İslami Hareket: Bangladeş'teki İslâmi cemaatlerin başta geleni Pakistan'daki Cemaati İslâmi'nin bir kolu olan Cemaati İslâmi'dir. Bu cemaat Bangladeş'in Pakistan'dan ayrılması için 1951'de çıkarılan savaşta birliği destekledi ve Pakistan'ın yanında yer aldı. Bu yüzden ayrılmadan sonra Bangladeş cumhurbaşkanlığına getirilen Muciburrahman, Cemaat-i İslâmi'nin bütün faaliyetlerini yasakladı ve bu yasak 1980'e kadar devam etti. Ancak bu cemaat bugün bütün ülkeye yayılmış durumda. Bütün illerde ve ilçelerde şubeleri var.

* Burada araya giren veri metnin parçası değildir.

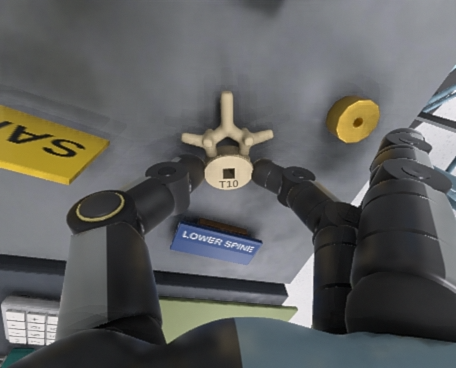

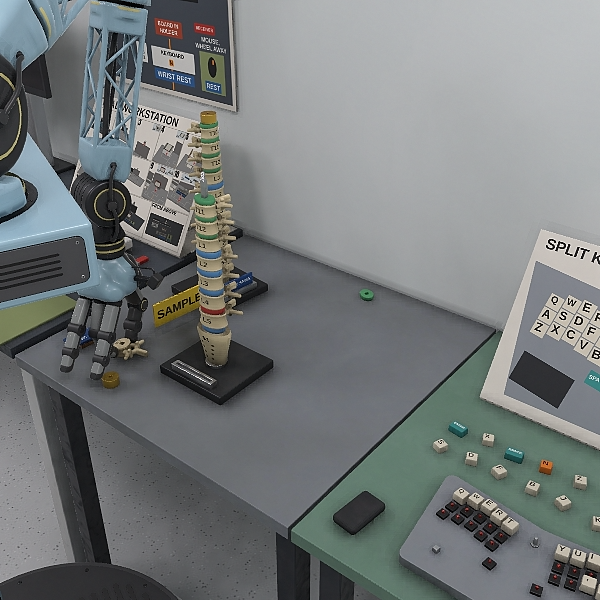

Ayrıca öğrenci dernekleri, meslek kuruluşları, yardım kuruluşları, davet grupları vs. vasıtasıyla bütün ülke genelinde sesini duyuruyor. Kitaplar ve periyodik yayınlar yayınlıyor. Konferanslar, sempozyumlar, açıkoturumlar düzenliyor. Değişik zamanlarda yaşayan tabii felaketlerde de sistemli yardım çalışmaları yürüttü ve felaketlerden zarar görenlerin çoğuna yardımlarını ulaştırdı. Siyasi faaliyetlere de girerek en son genel seçimlerde üyelerinden 20 kişiyi parlamentoya soktu.

Hükümet ve parlamentoda üyesi olan solcu ve kavmiyetçi partiler, Cemaati İslâmi'nin çalışmalarının engellenmesi için kanun çıkarma girişiminde bulundular. Ancak cemaatin toplumdaki gücü ve arkasındaki kitle desteği, onların bu amaçlarını gerçekleştirmelerine engel teşkil etti. Bununla birlikte hükümet cemaatin çalışmalarını değişik yollarla engellemeye çalışıyor. Ayrıca solcu militanların zaman zaman cemaat üyelerine ve kuruluşlarına yönelik saldırıları oluyor. Bangladeş'te Tebliğ cemaatinin çalışmaları da var. Ancak bu cemaat siyasi faaliyetlere girmiyor. Ayrıca Bangladeş'te tasavvufi tarikatlar de yaygındır.